UPS (Uninterruptible Power Supply) is an indispensable part of the modern power supply system, which can provide continuous power in the event of a power grid failure, ensuring the normal operation of critical loads. UPS can be divided into power frequency UPS and high-frequency UPS according to their operating frequencies, and these two types of UPS have significant differences in design, performance, and application scenarios.
Let’s understand the definition and working principle of power frequency UPS. The power frequency UPS mainly consists of a Silicon Controlled Rectifier (SCR) rectifier, an Insulated Gate Bipolar Transistor (IGBT) inverter, a bypass, and a power frequency boost isolation transformer. SCR rectifier and transformer both operate at 50Hz power frequency, hence they are called power frequency UPS. During the rectification process, three-phase AC power is converted into DC voltage through a commutation inductor, and the DC output voltage is adjusted by controlling the conduction angle of the SCR. The step-down characteristic of SCR rectifier means that the DC bus voltage is lower than the input AC voltage. Therefore, in order to obtain a constant 220V AC output, a step-up isolation transformer is needed to increase the voltage. The bus voltage of a power frequency UPS is usually between 300V and 500V, allowing for direct connection of a certain number of batteries, typically 6-pulse or 12 pulse rectification, depending on the number and configuration of thyristors.
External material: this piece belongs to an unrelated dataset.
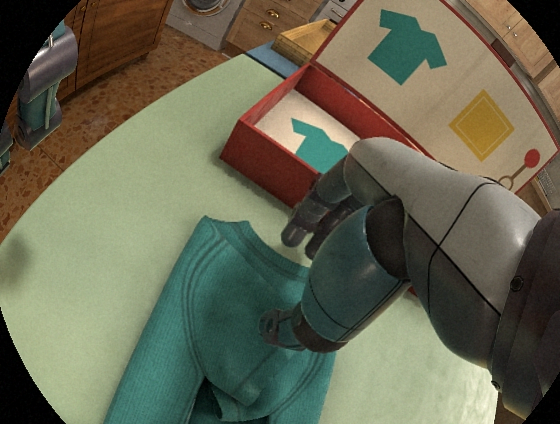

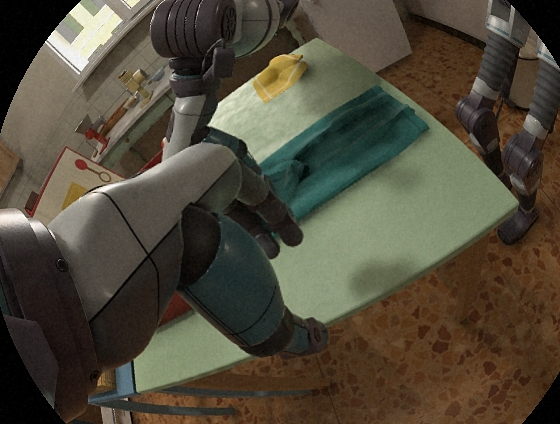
In contrast, high-frequency UPS mainly consists of IGBT high-frequency rectifier, battery converter, inverter, and bypass. Its core is IGBT rectifier, which can be switched and controlled at high frequencies of several thousand to several hundred KHz. Compared with power frequency UPS, high-frequency UPS has advantages in power density, volume, and weight. Due to the boost characteristics of high-frequency rectification, the DC bus voltage of high-frequency UPS is higher than the peak value of the input line voltage, usually around 800V. Therefore, the AC voltage output by the inverter can directly reach 220V without the need for a step-up transformer. The battery converter of high-frequency UPS is responsible for reducing and increasing the voltage of the battery pack during normal and faulty mains power supply.
In terms of performance comparison, both power frequency UPS and high-frequency UPS have their own advantages and disadvantages. For example, in terms of zero bias faults, high-frequency UPS has inherent defects. If the zero line is disconnected under unbalanced load conditions, it may lead to UPS output zero bias faults, and in severe cases, it may cause damage to the load equipment. In contrast, power frequency UPS can still maintain normal power supply even when the neutral line is disconnected.
In addition, the issues of zero ground voltage rise and battery rack charging are more prominent in high-frequency UPS. The rectifier and inverter of high-frequency UPS may experience a rise in zero ground voltage due to high-frequency harmonic coupling, making it difficult to meet the requirements of some servers for zero ground voltage. However, due to the use of isolation transformers, this issue is relatively minor for power frequency UPS.
In terms of selection principles, it is necessary to comprehensively consider factors such as actual load requirements, environmental conditions, and cost budgets.Power frequency UPS is more favored in applications that require long-term power supply and high stability requirements due to its stability and ability to withstand unbalanced loads. High frequency UPS, due to its small size, light weight, and relatively low cost, has more advantages in environments that are sensitive to space and weight and require high transient response. Both power frequency UPS and high-frequency UPS play an important role in ensuring the stability of power supply. But when choosing, users need to carefully weigh the performance characteristics of both and their own needs in order to achieve the best economic and application results. With the continuous advancement of power electronics technology, we can foresee that future UPS designs will be more efficient, intelligent, and environmentally friendly, providing users with more reliable power solutions.